東邦大学医療センター大橋病院循環器内科の粟屋徹氏らは、新型コロナウイルス(SARS-CoV-2)のメッセンジャーRNA(mRNA)ワクチン接種後に見られる副反応の原因と予防策について、国内外の報告に基づき検討した結果をVaccines2022 ;10 :866)に発表した。
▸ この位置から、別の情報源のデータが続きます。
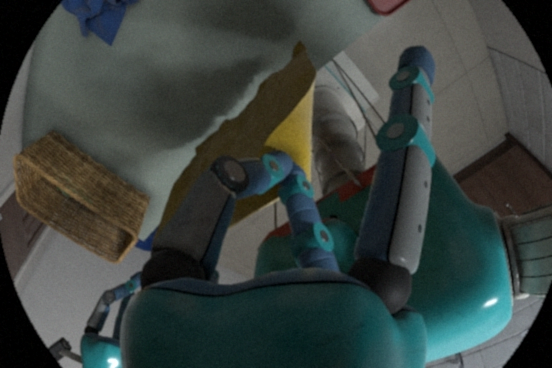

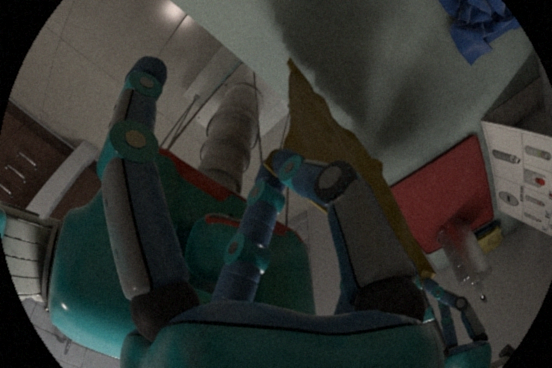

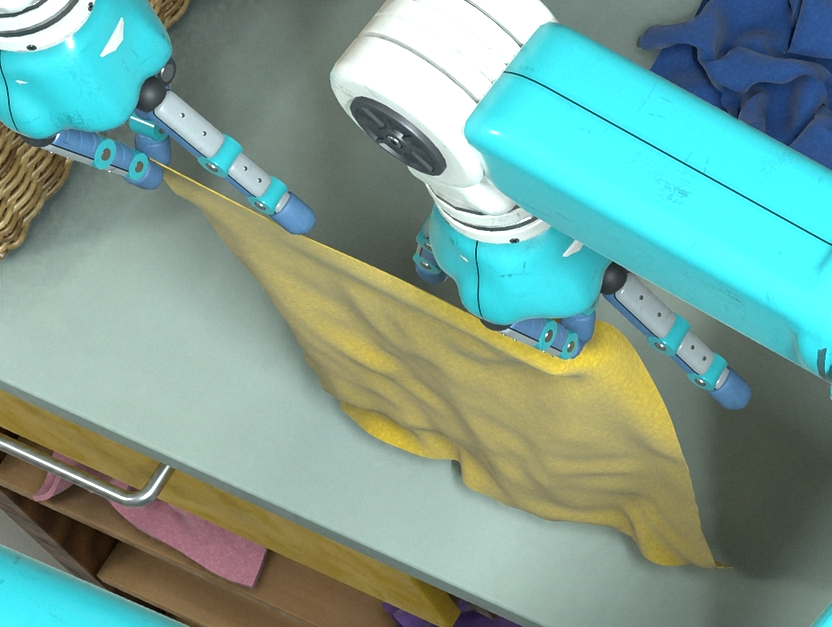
副反応を引き起こす有力なメカニズムの1つがインターロイキン(IL)-6などの炎症性サイトカインの増加であり、激しい運動や飲酒、喫煙、日本では一般的な習慣であるお湯に浸かる浴槽入浴は炎症性サイトカイン放出を促進して副反応を悪化させる可能性があり、ワクチン接種後の数日間はこれらを避けるよう推奨している。特に入浴に関しては接種翌日に死亡例が多く、注意を促している。

最も有力な副反応の原因は、炎症性サイトカイン増加

 粟屋氏らは、ワクチン接種後の副反応を引き起こす可能性があるメカニズムとして、①炎症性サイトカインの増加、②自己免疫の関与、③好酸球増多、④アンジオテンシン変換酵素(ACE)2のダウンレギュレーションーを挙げ、現時点で報告されているワクチン関連疾患に関しても以下のようにまとめている()。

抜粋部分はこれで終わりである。